8 thoughts on “Oh the places I’ve pumped

  1. This was a great post. Thanks for writing it and sharing what so many of us have felt. I lost my supply over 5-months while attempting to follow a pump-at-work routine. My older male boss was not un-supportive, but he’d still run meetings over, thinking that a brief delay wasn’t that big a deal. He didn’t seem to get that running late often meant I’d miss my scheduled slot in a maxed-out, 2-person pumping room that was shared by dozens of women on our large, university campus.

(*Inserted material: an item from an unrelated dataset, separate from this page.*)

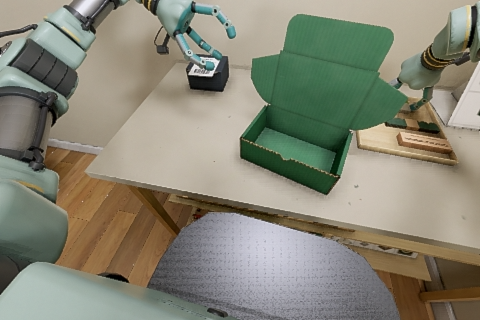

    On a positive note, last night my DH and I visited friends with a newborn. At one moment I noticed that the moms were engrossed in the NBA finals game (go Celtics!) while the dads were actually discussing the Medela pump the hospital had given the new mom, and their respective wives’ pump-at-work experiences. Times are changing. It’s true that men will never lactate, but as more guys become used to the whole work-and-pumping challenge, I’m hopeful that the process will become less of a crazy juggling act, and more just normal, non-eyebrow-raising workplace stuff.

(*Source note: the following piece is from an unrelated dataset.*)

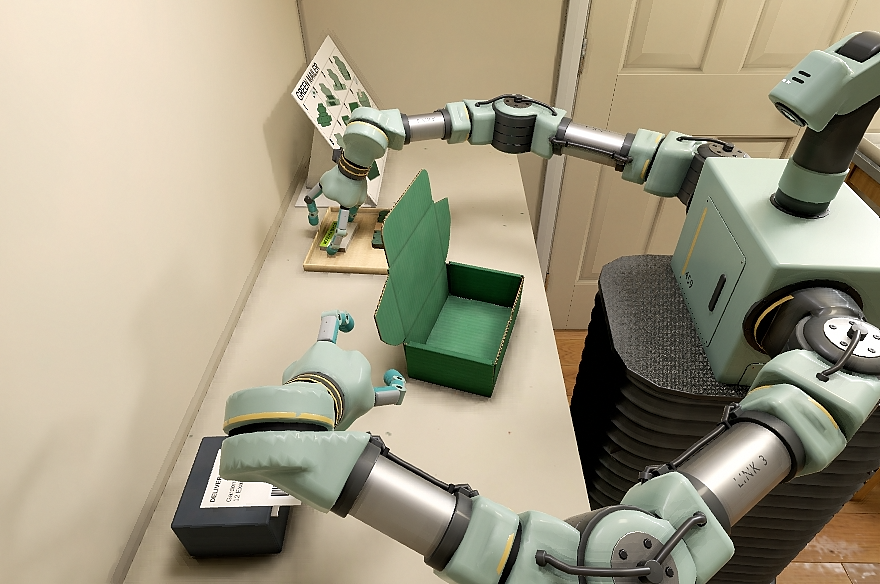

  2. Amen, sister! I am so with you. As a mother of a 3-month old and a 2-year old, I struggle to fit my consulting business and my kids’ adventures together. Fortunately for me, I can do a lot of my work at night when the kids are asleep. And I have fantastic in-laws nearby who help out a lot. But breastfeeding is one of those things for which moms are uniquely qualified.

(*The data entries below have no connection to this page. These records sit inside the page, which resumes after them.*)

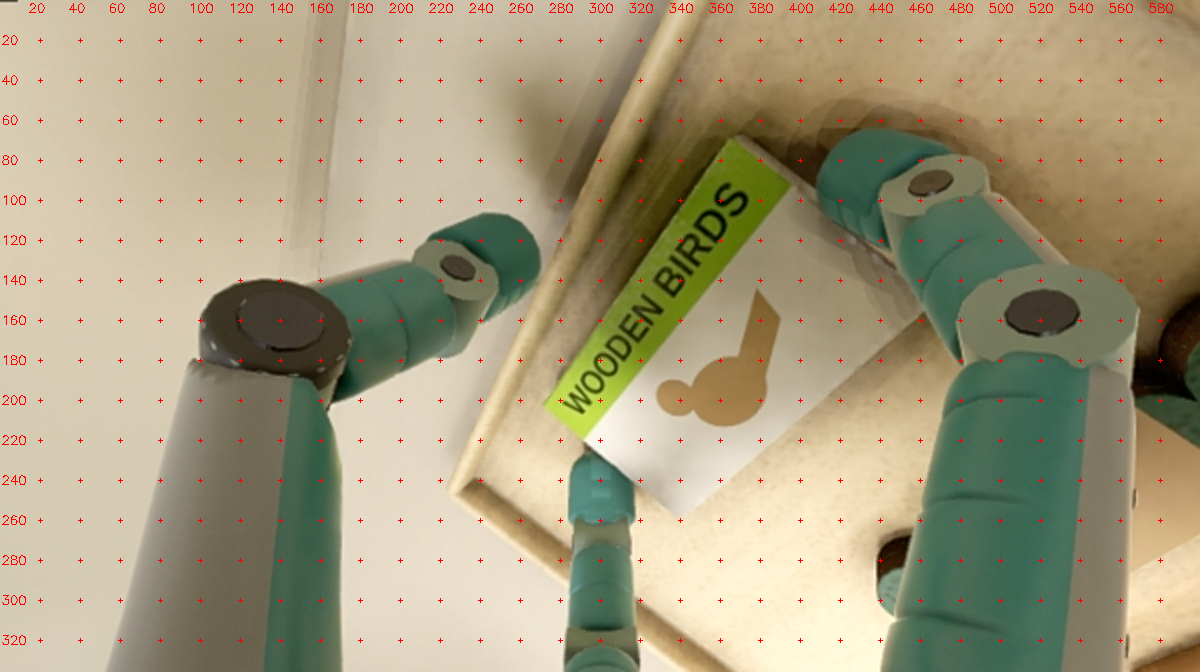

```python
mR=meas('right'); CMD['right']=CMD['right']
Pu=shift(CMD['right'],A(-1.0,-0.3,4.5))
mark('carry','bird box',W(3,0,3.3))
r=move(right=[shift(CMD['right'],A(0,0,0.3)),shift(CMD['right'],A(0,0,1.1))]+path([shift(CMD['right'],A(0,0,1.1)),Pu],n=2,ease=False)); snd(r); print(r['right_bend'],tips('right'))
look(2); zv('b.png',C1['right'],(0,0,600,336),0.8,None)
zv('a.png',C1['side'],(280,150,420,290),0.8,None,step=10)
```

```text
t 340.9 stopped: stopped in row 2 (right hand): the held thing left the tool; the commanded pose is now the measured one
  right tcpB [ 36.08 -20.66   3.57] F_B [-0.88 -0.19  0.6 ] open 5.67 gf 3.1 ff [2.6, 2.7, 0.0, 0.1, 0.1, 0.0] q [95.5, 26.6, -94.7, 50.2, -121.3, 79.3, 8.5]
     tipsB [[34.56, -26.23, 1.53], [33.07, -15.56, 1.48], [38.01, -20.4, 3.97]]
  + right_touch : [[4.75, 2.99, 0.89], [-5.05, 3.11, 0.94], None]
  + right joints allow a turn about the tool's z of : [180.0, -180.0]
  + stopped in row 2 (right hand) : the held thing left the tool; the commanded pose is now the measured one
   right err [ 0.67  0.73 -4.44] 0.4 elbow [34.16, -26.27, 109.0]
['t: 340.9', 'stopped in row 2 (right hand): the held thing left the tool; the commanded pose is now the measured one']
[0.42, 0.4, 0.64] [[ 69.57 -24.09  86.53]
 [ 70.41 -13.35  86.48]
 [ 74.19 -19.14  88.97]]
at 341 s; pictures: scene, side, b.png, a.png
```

    For this reason, my son attended his first meeting with a CEO just yesterday. He slept the entire time and never uttered a peep, but it certainly wasn’t typical.

    Keep up the good work – professionally and at the pump. It is worth the effort, though no one ever said it was easy.

    Tamara

  3. It is inspiring to me that you continue to refuse not to have it both ways. I am not a mother, but I hope to be one day and the question has always bugged me “Can I do both?”. I still don’t know if my unique situation will lead me to make different choices about the millions of things a working mother has to decide. That said, I love it that someone is doing it, doing it well and seemingly not losing “themself” in all the roles they play. I commend you and look forward to reading more
    Siobhan

  4. Wow, honestly I don’t have baby yet but if I do have one (when God permits), I’d also like to be able to feed him/her with my own milk. I didn’t realize that it’s going to be so hard especially for working moms, like us. I do commend you for sticking up to your decision. Balancing a profession and motherhood is no easy feat.

  5. I just went from a post you had about traveling with babies to this which is something I am working hard on every day. I feel absolutely blessed that for whatever reason my milk supply has held up with the turmoil of my job. I had the uncomfortable talk with my bosses before I gave birth my intentions to pump, and thought one felt it was T.M.I. overall they were supportive of it.

    It was clear after about 2 months that the support was over with but I think legally they know they can do nothing to stop me accept overrun my appointments with my posted pumping schedule. Luckily I have enough control that I can call the appointment and make simple adjustments and when I can’t my supply seems to survive it and still pull through.

    I’m now 6 months out and still just as determined as the day I chose this for my child. It is do-able and it is so so worth it!!